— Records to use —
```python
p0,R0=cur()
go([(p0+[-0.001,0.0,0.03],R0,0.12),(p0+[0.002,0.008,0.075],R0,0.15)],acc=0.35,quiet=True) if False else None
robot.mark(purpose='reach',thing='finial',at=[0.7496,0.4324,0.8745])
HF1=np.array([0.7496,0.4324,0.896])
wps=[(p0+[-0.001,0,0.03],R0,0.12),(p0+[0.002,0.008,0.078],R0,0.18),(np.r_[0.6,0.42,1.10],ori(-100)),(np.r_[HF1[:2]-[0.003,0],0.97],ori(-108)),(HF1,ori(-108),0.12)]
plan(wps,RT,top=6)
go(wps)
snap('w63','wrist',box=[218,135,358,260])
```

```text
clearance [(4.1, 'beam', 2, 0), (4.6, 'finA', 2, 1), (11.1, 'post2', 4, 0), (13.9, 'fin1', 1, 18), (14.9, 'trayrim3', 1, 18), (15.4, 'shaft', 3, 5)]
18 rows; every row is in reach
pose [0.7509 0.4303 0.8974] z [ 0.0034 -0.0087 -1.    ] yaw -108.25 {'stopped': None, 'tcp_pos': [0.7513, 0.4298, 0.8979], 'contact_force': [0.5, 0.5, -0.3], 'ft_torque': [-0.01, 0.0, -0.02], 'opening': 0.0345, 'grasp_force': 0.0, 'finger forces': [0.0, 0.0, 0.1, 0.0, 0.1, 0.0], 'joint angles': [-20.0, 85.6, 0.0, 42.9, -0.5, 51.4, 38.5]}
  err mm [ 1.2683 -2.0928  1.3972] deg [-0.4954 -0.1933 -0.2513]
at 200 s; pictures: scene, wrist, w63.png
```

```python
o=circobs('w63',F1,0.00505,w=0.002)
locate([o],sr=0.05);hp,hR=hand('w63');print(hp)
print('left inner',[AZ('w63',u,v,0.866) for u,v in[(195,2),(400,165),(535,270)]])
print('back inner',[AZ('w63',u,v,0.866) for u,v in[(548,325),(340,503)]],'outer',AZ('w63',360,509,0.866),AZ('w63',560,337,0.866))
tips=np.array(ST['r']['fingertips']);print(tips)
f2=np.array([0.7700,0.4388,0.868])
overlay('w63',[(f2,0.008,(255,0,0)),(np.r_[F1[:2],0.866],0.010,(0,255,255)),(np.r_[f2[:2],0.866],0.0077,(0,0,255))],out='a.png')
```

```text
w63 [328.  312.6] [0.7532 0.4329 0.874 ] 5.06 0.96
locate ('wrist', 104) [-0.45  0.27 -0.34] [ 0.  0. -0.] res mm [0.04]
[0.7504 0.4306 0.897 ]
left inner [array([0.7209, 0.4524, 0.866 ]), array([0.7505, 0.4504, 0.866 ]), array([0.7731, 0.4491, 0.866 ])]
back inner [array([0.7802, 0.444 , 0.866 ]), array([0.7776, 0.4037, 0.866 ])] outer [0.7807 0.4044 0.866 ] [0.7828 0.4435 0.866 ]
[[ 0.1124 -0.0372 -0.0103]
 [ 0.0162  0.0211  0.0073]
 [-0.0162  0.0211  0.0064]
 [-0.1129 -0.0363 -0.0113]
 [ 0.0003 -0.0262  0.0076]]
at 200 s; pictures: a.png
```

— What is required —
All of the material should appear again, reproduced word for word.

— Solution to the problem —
```python
p0,R0=cur()
go([(p0+[-0.001,0.0,0.03],R0,0.12),(p0+[0.002,0.008,0.075],R0,0.15)],acc=0.35,quiet=True) if False else None
robot.mark(purpose='reach',thing='finial',at=[0.7496,0.4324,0.8745])
HF1=np.array([0.7496,0.4324,0.896])
wps=[(p0+[-0.001,0,0.03],R0,0.12),(p0+[0.002,0.008,0.078],R0,0.18),(np.r_[0.6,0.42,1.10],ori(-100)),(np.r_[HF1[:2]-[0.003,0],0.97],ori(-108)),(HF1,ori(-108),0.12)]
plan(wps,RT,top=6)
go(wps)
snap('w63','wrist',box=[218,135,358,260])
```

```text
clearance [(4.1, 'beam', 2, 0), (4.6, 'finA', 2, 1), (11.1, 'post2', 4, 0), (13.9, 'fin1', 1, 18), (14.9, 'trayrim3', 1, 18), (15.4, 'shaft', 3, 5)]
18 rows; every row is in reach
pose [0.7509 0.4303 0.8974] z [ 0.0034 -0.0087 -1.    ] yaw -108.25 {'stopped': None, 'tcp_pos': [0.7513, 0.4298, 0.8979], 'contact_force': [0.5, 0.5, -0.3], 'ft_torque': [-0.01, 0.0, -0.02], 'opening': 0.0345, 'grasp_force': 0.0, 'finger forces': [0.0, 0.0, 0.1, 0.0, 0.1, 0.0], 'joint angles': [-20.0, 85.6, 0.0, 42.9, -0.5, 51.4, 38.5]}
  err mm [ 1.2683 -2.0928  1.3972] deg [-0.4954 -0.1933 -0.2513]
at 200 s; pictures: scene, wrist, w63.png
```

```python
o=circobs('w63',F1,0.00505,w=0.002)
locate([o],sr=0.05);hp,hR=hand('w63');print(hp)
print('left inner',[AZ('w63',u,v,0.866) for u,v in[(195,2),(400,165),(535,270)]])
print('back inner',[AZ('w63',u,v,0.866) for u,v in[(548,325),(340,503)]],'outer',AZ('w63',360,509,0.866),AZ('w63',560,337,0.866))
tips=np.array(ST['r']['fingertips']);print(tips)
f2=np.array([0.7700,0.4388,0.868])
overlay('w63',[(f2,0.008,(255,0,0)),(np.r_[F1[:2],0.866],0.010,(0,255,255)),(np.r_[f2[:2],0.866],0.0077,(0,0,255))],out='a.png')
```

```text
w63 [328.  312.6] [0.7532 0.4329 0.874 ] 5.06 0.96
locate ('wrist', 104) [-0.45  0.27 -0.34] [ 0.  0. -0.] res mm [0.04]
[0.7504 0.4306 0.897 ]
left inner [array([0.7209, 0.4524, 0.866 ]), array([0.7505, 0.4504, 0.866 ]), array([0.7731, 0.4491, 0.866 ])]
back inner [array([0.7802, 0.444 , 0.866 ]), array([0.7776, 0.4037, 0.866 ])] outer [0.7807 0.4044 0.866 ] [0.7828 0.4435 0.866 ]
[[ 0.1124 -0.0372 -0.0103]
 [ 0.0162  0.0211  0.0073]
 [-0.0162  0.0211  0.0064]
 [-0.1129 -0.0363 -0.0113]
 [ 0.0003 -0.0262  0.0076]]
at 200 s; pictures: a.png
```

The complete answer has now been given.